Voo internacional

 

No passeio, admiro os vasos de plantas pousados no chão num arranjo variado. Depois de entrar pela porta aberta, há duas opções num pequeno átrio ocupado por mais vasos, a porta da esquerda que se abre no café ou a porta da direita que convida ao horto, apesar do espaço comum na parte de dentro. Mesmo que entre para um breve café a minha entrada faz-se pela porta da direita, é inevitável. Em silêncio, dou bom dia ou boa tarde a cada uma das plantas, zamioculcas, monsteras, espadas de são Jorge, pileas, begónias, strelitzias, calatheas… Toco com delicadeza numa ou noutra folha com a ousadia de quem pensa que tem permissão, mas o toque, não será importante para elas também? Talvez não. Se falassem ou reagissem fisicamente à mesma velocidade com que nós, seres humanos, somos capazes, talvez desviassem a folha e virassem costas. Contudo, sendo plantas, são menos complexas do que nós, não têm a particularidade do temperamento. Ou será que têm? Pensando melhor, cada uma tem a sua necessidade de tipo de terra, de luz, de humidade ou de ambiente seco, de estarem no interior ou no exterior. Depois, já na nova casa, mimando-as com as suas necessidades específicas, podem não se sentir bem onde as colocamos e elas vão falando, ficando doentes. Então experimentamos outro lugar e percebemos que esse é o certo quando começam a aparecer pequenos rebentos. Assim, plantas e pessoas não são muito diferentes, falamos através do próprio corpo.

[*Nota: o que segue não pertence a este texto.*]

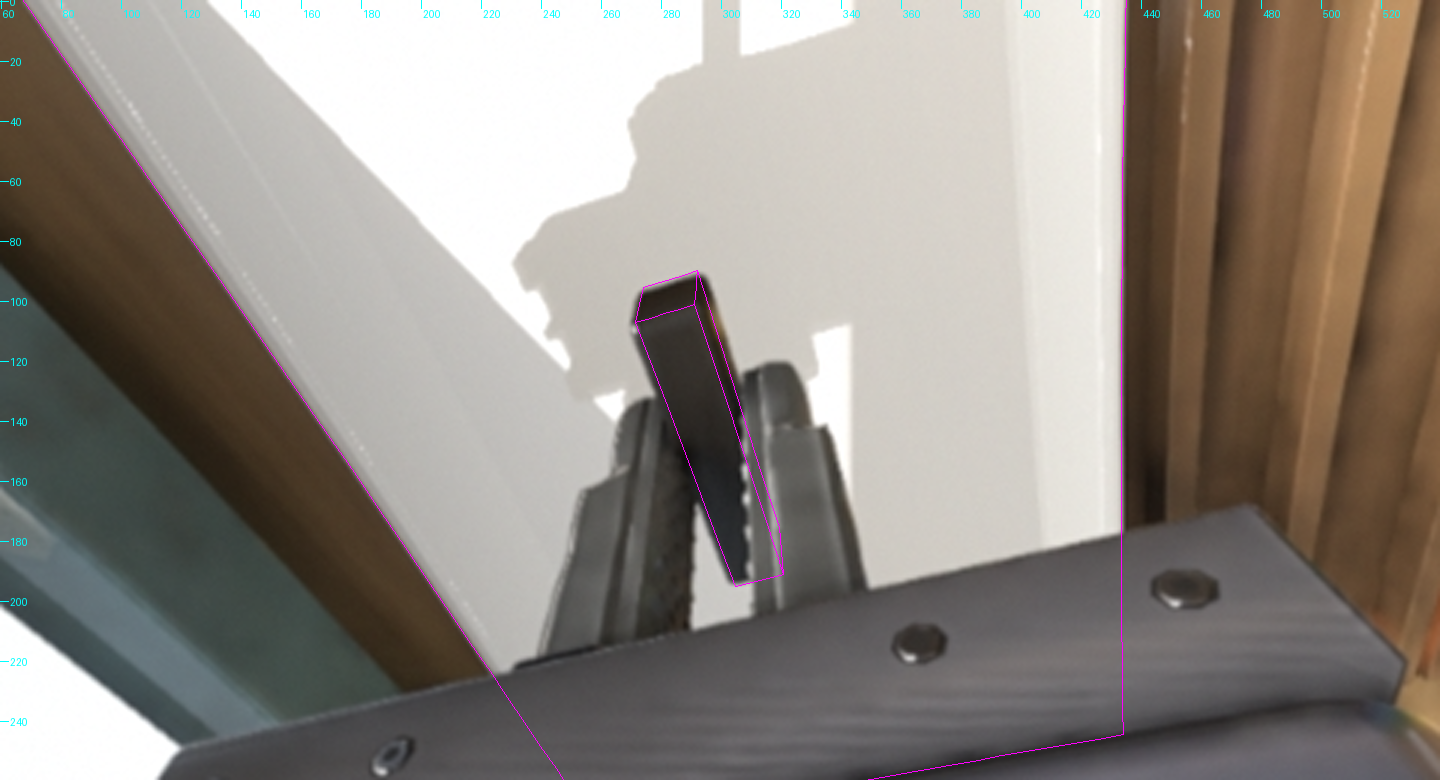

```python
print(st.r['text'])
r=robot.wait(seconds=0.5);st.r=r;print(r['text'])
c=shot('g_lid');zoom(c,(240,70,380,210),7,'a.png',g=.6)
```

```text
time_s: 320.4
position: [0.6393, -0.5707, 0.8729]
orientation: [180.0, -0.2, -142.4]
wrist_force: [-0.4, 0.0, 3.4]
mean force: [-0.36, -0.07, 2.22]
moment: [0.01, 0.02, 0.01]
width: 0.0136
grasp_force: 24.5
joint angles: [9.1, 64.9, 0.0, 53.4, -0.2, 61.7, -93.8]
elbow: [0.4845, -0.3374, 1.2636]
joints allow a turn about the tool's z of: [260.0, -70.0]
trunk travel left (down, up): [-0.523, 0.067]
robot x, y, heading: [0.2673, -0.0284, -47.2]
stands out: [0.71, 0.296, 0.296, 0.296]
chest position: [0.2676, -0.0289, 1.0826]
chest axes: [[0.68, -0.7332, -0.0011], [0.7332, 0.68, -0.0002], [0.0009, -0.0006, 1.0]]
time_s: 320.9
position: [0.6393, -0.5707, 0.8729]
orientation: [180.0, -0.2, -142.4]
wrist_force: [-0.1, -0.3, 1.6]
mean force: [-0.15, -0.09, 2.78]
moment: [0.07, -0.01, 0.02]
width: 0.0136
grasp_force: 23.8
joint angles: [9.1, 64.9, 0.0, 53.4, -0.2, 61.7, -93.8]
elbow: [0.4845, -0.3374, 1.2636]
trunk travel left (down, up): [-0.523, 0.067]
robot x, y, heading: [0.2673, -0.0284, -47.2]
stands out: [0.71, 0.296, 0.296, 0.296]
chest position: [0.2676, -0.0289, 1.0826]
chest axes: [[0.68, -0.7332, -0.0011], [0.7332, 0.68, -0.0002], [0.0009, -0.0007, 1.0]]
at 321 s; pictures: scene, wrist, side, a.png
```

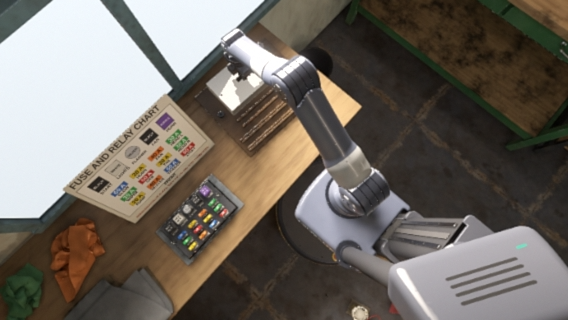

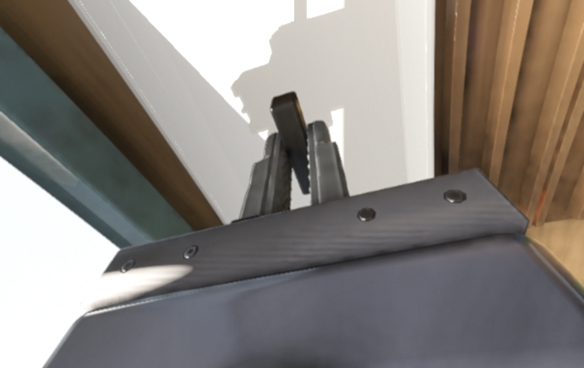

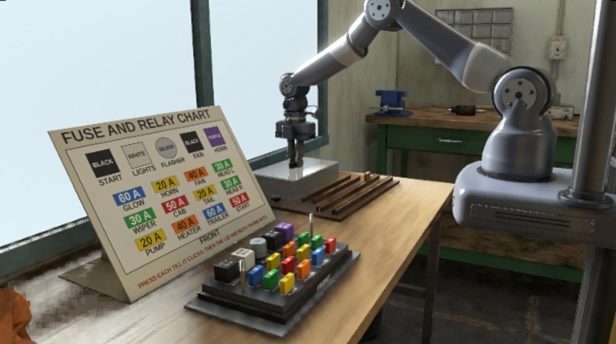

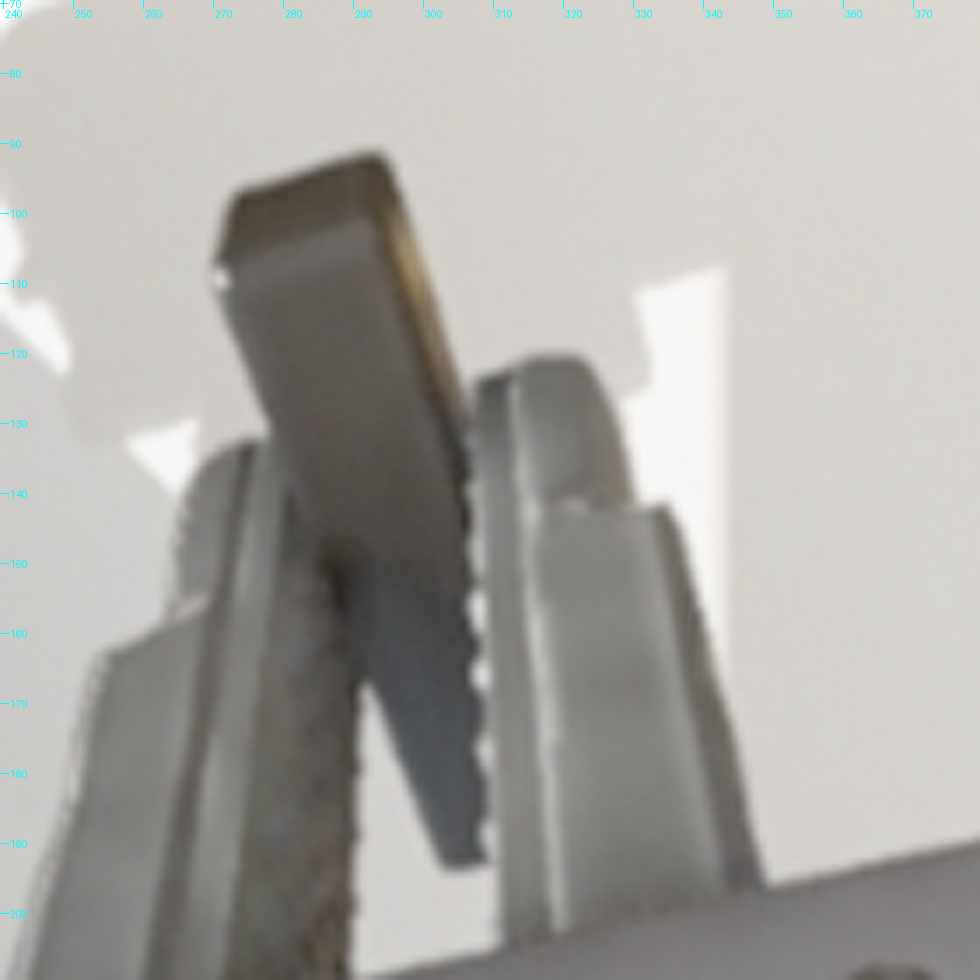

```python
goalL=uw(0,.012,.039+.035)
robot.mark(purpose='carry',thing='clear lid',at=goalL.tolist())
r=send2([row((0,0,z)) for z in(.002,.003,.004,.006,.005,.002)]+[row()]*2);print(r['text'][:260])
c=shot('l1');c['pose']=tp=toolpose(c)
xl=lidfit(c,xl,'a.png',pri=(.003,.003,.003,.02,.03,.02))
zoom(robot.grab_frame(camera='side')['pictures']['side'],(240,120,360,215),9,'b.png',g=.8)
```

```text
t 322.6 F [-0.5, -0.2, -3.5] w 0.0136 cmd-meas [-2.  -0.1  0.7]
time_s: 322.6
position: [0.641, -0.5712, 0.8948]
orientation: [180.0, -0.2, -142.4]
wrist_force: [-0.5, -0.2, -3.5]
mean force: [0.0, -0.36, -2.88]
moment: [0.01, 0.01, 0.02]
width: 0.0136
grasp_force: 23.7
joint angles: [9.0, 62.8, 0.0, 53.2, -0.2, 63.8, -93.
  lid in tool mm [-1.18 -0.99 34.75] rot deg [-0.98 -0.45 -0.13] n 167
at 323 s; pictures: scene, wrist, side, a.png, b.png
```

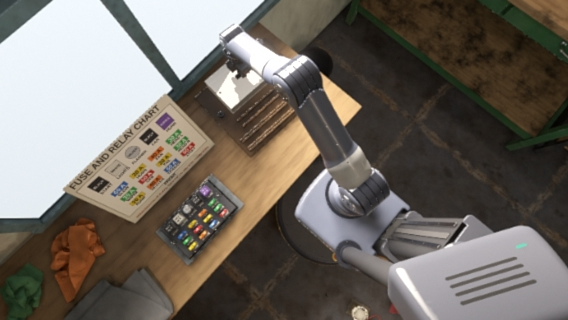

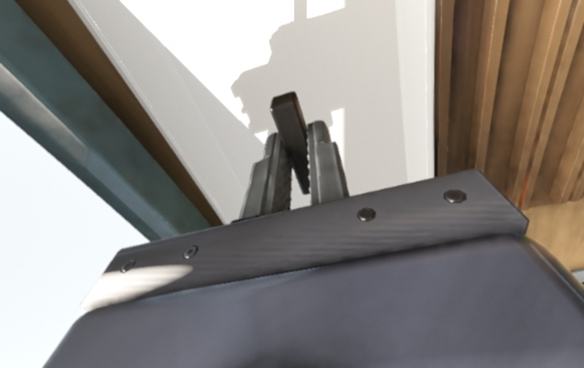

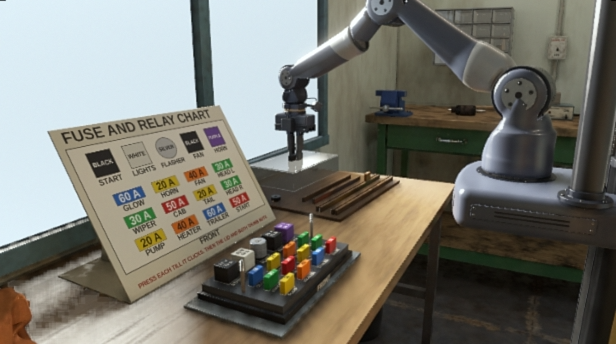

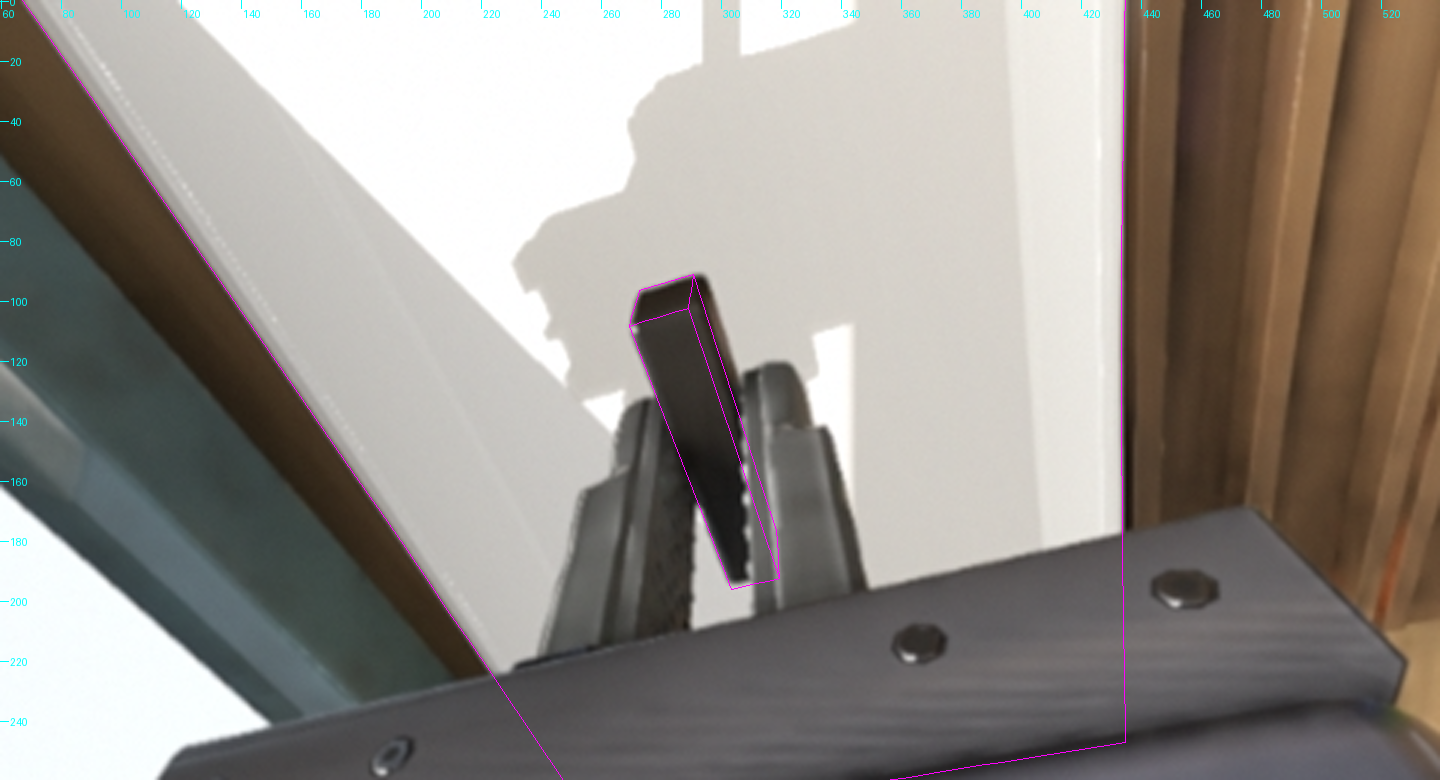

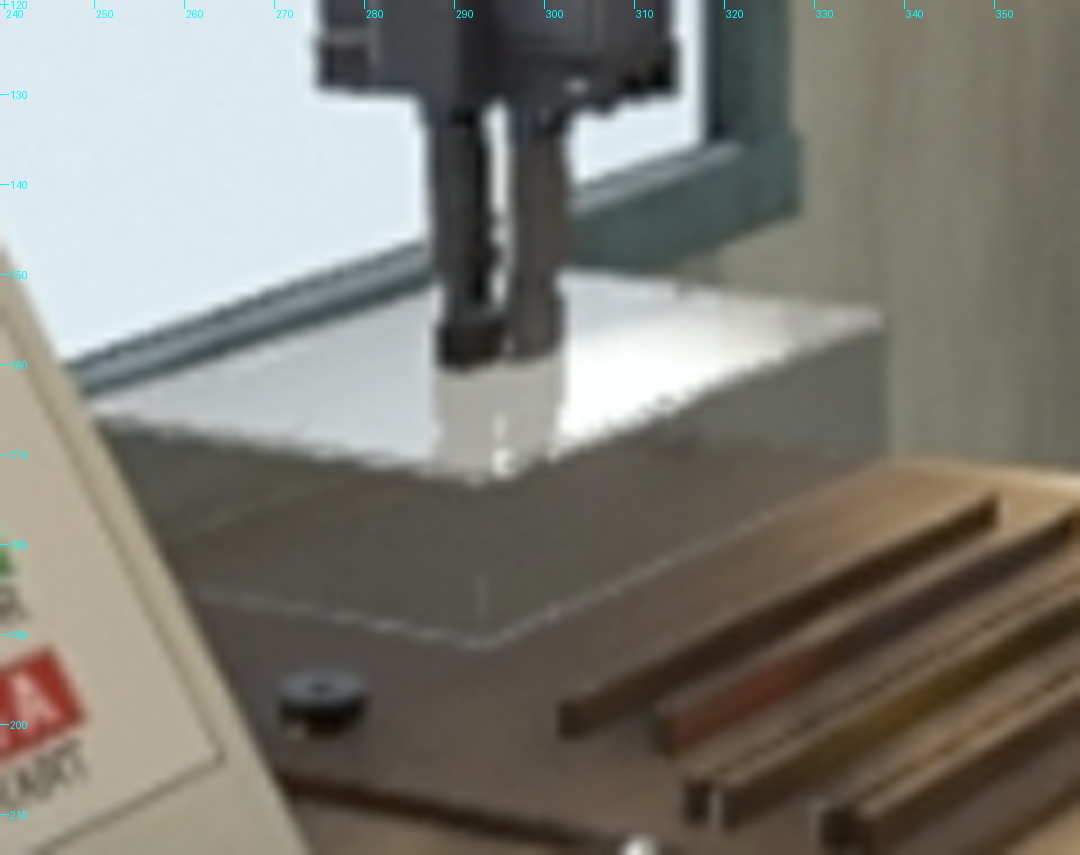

Na área do café, subo até ao mezanino, a parte de baixo está praticamente cheia, apetece-me estar num espaço mais sossegado, como quase sempre. Escolho uma mesa pequena, de dois lugares. Peço um chá de lúcia-lima que chega num bonito copo de vidro picotado. Sobre a mesa, um pequeno arranjo de flores do campo. Há plantas por todo o lado, em vasos pousados no chão ou suspensos no teto. Numa mesa redonda, encontram-se quatro mulheres de origem oriental. Não sei traduzir nenhuma das suas palavras, mas conheço bem a linguagem dos seus gestos, das expressões corporais, faciais, do riso, da cumplicidade entre elas. Na mesa em frente à minha, senta-se um casal. Ela, portuguesa, fala ao telemóvel com um sotaque subtil do Porto. Depois, conversam em inglês entre eles enquanto trabalham cada um no seu portátil. Esta parte de cima do café parece uma zona de espera para voos internacionais nos aeroportos. Pessoas de origens diferentes partilham o mesmo espaço à espera do mesmo voo, continuar com a própria vida.